Another year, and a new travel story to share with all of you...This year we decided to travel to the heart of my country, to Madhya Pradesh. We saw some breathtaking views on the way. We drove down to Orchha first.

ORCHHA

Orchha (or Urchha) is a town in Tikamgarh district of Madhya Pradesh state, India. The town was established by Rudra Pratap Singh who built the Fort of Orchha. The Chaturbhuj Temple was built during the reign of Emperor Akbar, by the Queen of Orchha Ganeshi Bai.




On the bank of the Betwa River, stands the huge Orchha palace-fort. The fort consists of several connected buildings erected at different times, the most noteworthy of which is the Raja Mahal.

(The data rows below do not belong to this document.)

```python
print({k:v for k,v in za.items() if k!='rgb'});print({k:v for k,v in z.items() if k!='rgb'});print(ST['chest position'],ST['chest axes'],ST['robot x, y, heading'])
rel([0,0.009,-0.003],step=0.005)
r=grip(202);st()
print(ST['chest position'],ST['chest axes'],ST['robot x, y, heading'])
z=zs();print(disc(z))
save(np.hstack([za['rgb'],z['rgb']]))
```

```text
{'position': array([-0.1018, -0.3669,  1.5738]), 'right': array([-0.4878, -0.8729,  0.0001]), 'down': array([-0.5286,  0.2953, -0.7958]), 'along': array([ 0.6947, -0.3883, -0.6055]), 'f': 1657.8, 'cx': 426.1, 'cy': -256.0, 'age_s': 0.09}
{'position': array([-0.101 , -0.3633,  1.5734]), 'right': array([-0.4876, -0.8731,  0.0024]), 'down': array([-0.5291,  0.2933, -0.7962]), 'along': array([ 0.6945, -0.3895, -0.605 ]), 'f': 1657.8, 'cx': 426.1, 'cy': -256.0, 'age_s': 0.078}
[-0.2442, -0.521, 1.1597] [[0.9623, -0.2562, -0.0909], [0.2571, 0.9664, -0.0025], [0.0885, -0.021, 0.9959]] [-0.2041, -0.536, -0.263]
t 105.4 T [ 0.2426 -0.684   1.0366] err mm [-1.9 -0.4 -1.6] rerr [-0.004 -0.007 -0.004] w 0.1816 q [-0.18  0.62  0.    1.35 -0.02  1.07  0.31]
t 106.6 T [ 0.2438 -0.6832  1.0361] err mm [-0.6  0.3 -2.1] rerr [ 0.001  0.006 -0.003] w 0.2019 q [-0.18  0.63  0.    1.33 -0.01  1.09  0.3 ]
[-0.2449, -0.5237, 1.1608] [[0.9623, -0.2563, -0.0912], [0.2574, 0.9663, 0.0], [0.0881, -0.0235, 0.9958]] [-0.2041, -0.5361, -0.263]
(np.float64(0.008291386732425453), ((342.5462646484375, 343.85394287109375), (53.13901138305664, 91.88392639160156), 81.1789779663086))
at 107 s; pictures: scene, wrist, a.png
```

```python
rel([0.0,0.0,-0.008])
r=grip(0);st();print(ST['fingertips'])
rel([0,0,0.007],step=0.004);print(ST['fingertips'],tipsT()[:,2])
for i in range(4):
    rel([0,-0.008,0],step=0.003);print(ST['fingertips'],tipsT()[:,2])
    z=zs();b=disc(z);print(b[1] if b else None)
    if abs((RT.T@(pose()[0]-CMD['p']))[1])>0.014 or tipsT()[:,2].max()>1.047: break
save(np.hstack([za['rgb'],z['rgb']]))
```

The Ram Raja Temple is built on a square base, has large intricately carved windows and a line of delicate domes. The Jahangir Mahal has a rectangular base, four circular towers and two lines of graceful balconies. This mahal is considered to be a singularly beautiful specimen of Mughal architecture. A point worth mentioning here is that the mother for Jahangir was also a Rajput, Jodha. It is with this in mind that the Rajput king of Orchha had built the Jahangir Mahal. Chaturbhuj Temple is an old temple from the 9th century. A silent walk through these gives one goosebumps!




On the Betwa river, many chhatris dot the vicinity of the fort. The more unguarded and neglected of these buildings are popular hangouts for tropical bees, vultures and other such creatures.







Our next destination was another 7 hour drive through Madhya Pradesh to the more popular Khajuraho. 

KHAJURAHO

The Khajuraho Group of Monuments is a group of Hindu and Jain temples in Madhya Pradesh, India, about 175 kilometres southeast of Jhansi. They are one of the UNESCO World Heritage Sites in India.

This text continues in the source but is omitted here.